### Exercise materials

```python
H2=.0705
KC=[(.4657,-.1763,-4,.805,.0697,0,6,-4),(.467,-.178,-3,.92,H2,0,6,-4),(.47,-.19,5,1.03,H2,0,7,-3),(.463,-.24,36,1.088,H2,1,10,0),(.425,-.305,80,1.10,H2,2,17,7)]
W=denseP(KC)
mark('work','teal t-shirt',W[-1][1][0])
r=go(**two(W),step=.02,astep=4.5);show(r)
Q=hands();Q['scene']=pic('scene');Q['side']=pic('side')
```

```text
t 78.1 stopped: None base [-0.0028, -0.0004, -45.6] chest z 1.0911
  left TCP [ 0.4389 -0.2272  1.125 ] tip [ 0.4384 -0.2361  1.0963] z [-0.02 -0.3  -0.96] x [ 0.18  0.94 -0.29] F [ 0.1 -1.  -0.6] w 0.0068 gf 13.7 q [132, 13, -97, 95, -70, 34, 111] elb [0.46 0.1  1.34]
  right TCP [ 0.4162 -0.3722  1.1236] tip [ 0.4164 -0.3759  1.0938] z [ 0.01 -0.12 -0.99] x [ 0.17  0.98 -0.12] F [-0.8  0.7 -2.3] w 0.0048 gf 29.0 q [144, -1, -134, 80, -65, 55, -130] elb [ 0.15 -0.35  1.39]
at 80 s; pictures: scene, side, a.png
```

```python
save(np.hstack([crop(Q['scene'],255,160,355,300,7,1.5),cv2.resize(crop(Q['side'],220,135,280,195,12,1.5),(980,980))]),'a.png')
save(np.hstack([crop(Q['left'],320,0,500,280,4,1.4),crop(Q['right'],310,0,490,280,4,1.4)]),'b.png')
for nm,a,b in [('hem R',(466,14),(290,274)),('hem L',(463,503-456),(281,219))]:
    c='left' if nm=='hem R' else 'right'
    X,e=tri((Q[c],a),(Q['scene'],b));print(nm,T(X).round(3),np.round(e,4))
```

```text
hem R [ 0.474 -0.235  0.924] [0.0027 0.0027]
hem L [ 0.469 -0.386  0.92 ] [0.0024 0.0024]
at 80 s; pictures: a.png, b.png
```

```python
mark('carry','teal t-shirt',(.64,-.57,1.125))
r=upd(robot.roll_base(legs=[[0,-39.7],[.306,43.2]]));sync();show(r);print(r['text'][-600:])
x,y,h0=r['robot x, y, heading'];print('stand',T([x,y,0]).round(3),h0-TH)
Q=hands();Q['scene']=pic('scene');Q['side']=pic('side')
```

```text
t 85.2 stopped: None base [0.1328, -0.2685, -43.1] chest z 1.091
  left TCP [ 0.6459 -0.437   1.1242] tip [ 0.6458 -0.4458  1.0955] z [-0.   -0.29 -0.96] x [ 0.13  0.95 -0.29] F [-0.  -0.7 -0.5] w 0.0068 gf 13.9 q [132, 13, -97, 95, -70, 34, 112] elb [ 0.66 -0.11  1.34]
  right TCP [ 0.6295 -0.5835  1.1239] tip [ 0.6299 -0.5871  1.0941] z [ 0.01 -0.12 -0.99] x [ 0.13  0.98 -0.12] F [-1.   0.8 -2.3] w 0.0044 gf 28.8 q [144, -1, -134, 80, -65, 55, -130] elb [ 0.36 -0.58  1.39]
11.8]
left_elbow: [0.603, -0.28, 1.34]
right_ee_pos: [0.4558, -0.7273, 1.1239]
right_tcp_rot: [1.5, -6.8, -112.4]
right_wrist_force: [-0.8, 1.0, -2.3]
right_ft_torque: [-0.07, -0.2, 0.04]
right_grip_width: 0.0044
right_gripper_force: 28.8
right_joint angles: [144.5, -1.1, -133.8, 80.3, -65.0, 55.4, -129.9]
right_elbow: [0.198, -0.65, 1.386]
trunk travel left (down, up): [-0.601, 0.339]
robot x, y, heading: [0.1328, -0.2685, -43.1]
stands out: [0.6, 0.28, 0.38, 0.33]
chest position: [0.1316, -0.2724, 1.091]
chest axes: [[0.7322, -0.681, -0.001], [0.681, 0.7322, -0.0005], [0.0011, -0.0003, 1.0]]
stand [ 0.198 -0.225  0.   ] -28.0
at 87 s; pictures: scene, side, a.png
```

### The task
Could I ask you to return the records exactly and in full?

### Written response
```python
H2=.0705
KC=[(.4657,-.1763,-4,.805,.0697,0,6,-4),(.467,-.178,-3,.92,H2,0,6,-4),(.47,-.19,5,1.03,H2,0,7,-3),(.463,-.24,36,1.088,H2,1,10,0),(.425,-.305,80,1.10,H2,2,17,7)]
W=denseP(KC)
mark('work','teal t-shirt',W[-1][1][0])
r=go(**two(W),step=.02,astep=4.5);show(r)
Q=hands();Q['scene']=pic('scene');Q['side']=pic('side')
```

```text
t 78.1 stopped: None base [-0.0028, -0.0004, -45.6] chest z 1.0911
  left TCP [ 0.4389 -0.2272  1.125 ] tip [ 0.4384 -0.2361  1.0963] z [-0.02 -0.3  -0.96] x [ 0.18  0.94 -0.29] F [ 0.1 -1.  -0.6] w 0.0068 gf 13.7 q [132, 13, -97, 95, -70, 34, 111] elb [0.46 0.1  1.34]
  right TCP [ 0.4162 -0.3722  1.1236] tip [ 0.4164 -0.3759  1.0938] z [ 0.01 -0.12 -0.99] x [ 0.17  0.98 -0.12] F [-0.8  0.7 -2.3] w 0.0048 gf 29.0 q [144, -1, -134, 80, -65, 55, -130] elb [ 0.15 -0.35  1.39]
at 80 s; pictures: scene, side, a.png
```

```python
save(np.hstack([crop(Q['scene'],255,160,355,300,7,1.5),cv2.resize(crop(Q['side'],220,135,280,195,12,1.5),(980,980))]),'a.png')
save(np.hstack([crop(Q['left'],320,0,500,280,4,1.4),crop(Q['right'],310,0,490,280,4,1.4)]),'b.png')
for nm,a,b in [('hem R',(466,14),(290,274)),('hem L',(463,503-456),(281,219))]:
    c='left' if nm=='hem R' else 'right'
    X,e=tri((Q[c],a),(Q['scene'],b));print(nm,T(X).round(3),np.round(e,4))
```

```text
hem R [ 0.474 -0.235  0.924] [0.0027 0.0027]
hem L [ 0.469 -0.386  0.92 ] [0.0024 0.0024]
at 80 s; pictures: a.png, b.png
```

```python
mark('carry','teal t-shirt',(.64,-.57,1.125))
r=upd(robot.roll_base(legs=[[0,-39.7],[.306,43.2]]));sync();show(r);print(r['text'][-600:])
x,y,h0=r['robot x, y, heading'];print('stand',T([x,y,0]).round(3),h0-TH)
Q=hands();Q['scene']=pic('scene');Q['side']=pic('side')
```

```text
t 85.2 stopped: None base [0.1328, -0.2685, -43.1] chest z 1.091
  left TCP [ 0.6459 -0.437   1.1242] tip [ 0.6458 -0.4458  1.0955] z [-0.   -0.29 -0.96] x [ 0.13  0.95 -0.29] F [-0.  -0.7 -0.5] w 0.0068 gf 13.9 q [132, 13, -97, 95, -70, 34, 112] elb [ 0.66 -0.11  1.34]
  right TCP [ 0.6295 -0.5835  1.1239] tip [ 0.6299 -0.5871  1.0941] z [ 0.01 -0.12 -0.99] x [ 0.13  0.98 -0.12] F [-1.   0.8 -2.3] w 0.0044 gf 28.8 q [144, -1, -134, 80, -65, 55, -130] elb [ 0.36 -0.58  1.39]
11.8]
left_elbow: [0.603, -0.28, 1.34]
right_ee_pos: [0.4558, -0.7273, 1.1239]
right_tcp_rot: [1.5, -6.8, -112.4]
right_wrist_force: [-0.8, 1.0, -2.3]
right_ft_torque: [-0.07, -0.2, 0.04]
right_grip_width: 0.0044
right_gripper_force: 28.8
right_joint angles: [144.5, -1.1, -133.8, 80.3, -65.0, 55.4, -129.9]
right_elbow: [0.198, -0.65, 1.386]
trunk travel left (down, up): [-0.601, 0.339]
robot x, y, heading: [0.1328, -0.2685, -43.1]
stands out: [0.6, 0.28, 0.38, 0.33]
chest position: [0.1316, -0.2724, 1.091]
chest axes: [[0.7322, -0.681, -0.001], [0.681, 0.7322, -0.0005], [0.0011, -0.0003, 1.0]]
stand [ 0.198 -0.225  0.   ] -28.0
at 87 s; pictures: scene, side, a.png
```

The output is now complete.